142 Такое видение мы находим в «Пастыре Гермы», у Данте, во второй части «Фауста», в дионисийском опыте Ницше, в «Кольце Нибелунга» Вагнера, в его «Тристане» и «Парсифале», в «Олимпийской весне» Шпиттелера, в картинах и стихах Уильяма Блейка, в «Гипнэротомахии» монаха Франческо Колонны[207], в поэтико-философских размышлениях Якоба Беме

[208], и в великолепных, но непристойных образах из сочинения Э. Т. А. Гофмана «Золотой горшок»[209]. В более сжатой и емкой форме этот первозданный опыт открывается нам в романах Райдера Хаггарда «Она» и «Возвращение Айши», в «Атлантиде» Бенуа, в «Другой стороне» Альфреда Кубина и в «Зеленом лике» Майринка, в «Царстве без пространства» («Das Reich ohne Raum») Гетца и в «Мертвом дне» Барлаха[210]
(этот список может быть значительно расширен).

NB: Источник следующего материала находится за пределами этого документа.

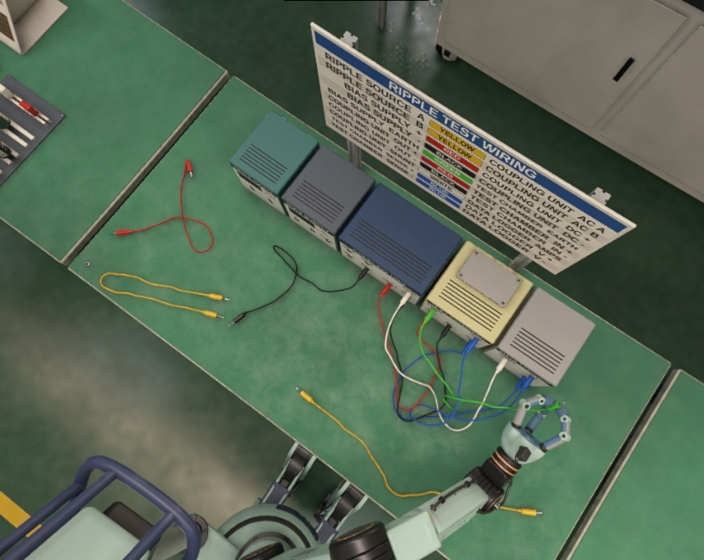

143 Имея дело с психологическим способом творчества, нет нужды спрашивать себя, из чего состоит исходный материал или что он означает. Но этот вопрос встает в полный рост, когда мы обращаемся к визионерскому способу – ведь мы изумляемся, чувствуем себя сбитыми с толка, пребываем в недоумении, настораживаемся или даже испытываем отвращение[211]; требуем уточнений и разъяснений. Ничто не напоминает о повседневной жизни; скорее, нам предстают сновидения, ночные страхи, темные и жуткие закоулки человеческого разума. По большей части публика отвергает такую литературу, если только та не объявляется почему-либо сенсацией, и даже литературный критик испытывает легкое смущение. Разумеется, Данте и Вагнер несколько облегчают задачу критика, ибо они прикрывают визионерский опыт пеленой исторических или мифические событий, которые ошибочно принимаются читателем за подлинную действительность. Но у обоих авторов неотразимая сила и глубина смысла произведений заключается не в историческом или мифическом материале, а именно в визионерском опыте, который материал призван выразить. Райдера Хаггарда, по понятным причинам, чаще всего относят к романтическим авторам fiction stories[212], но и в его случае повествование – лишь средство выражения (довольно затейливое, надо признать) значимого содержания.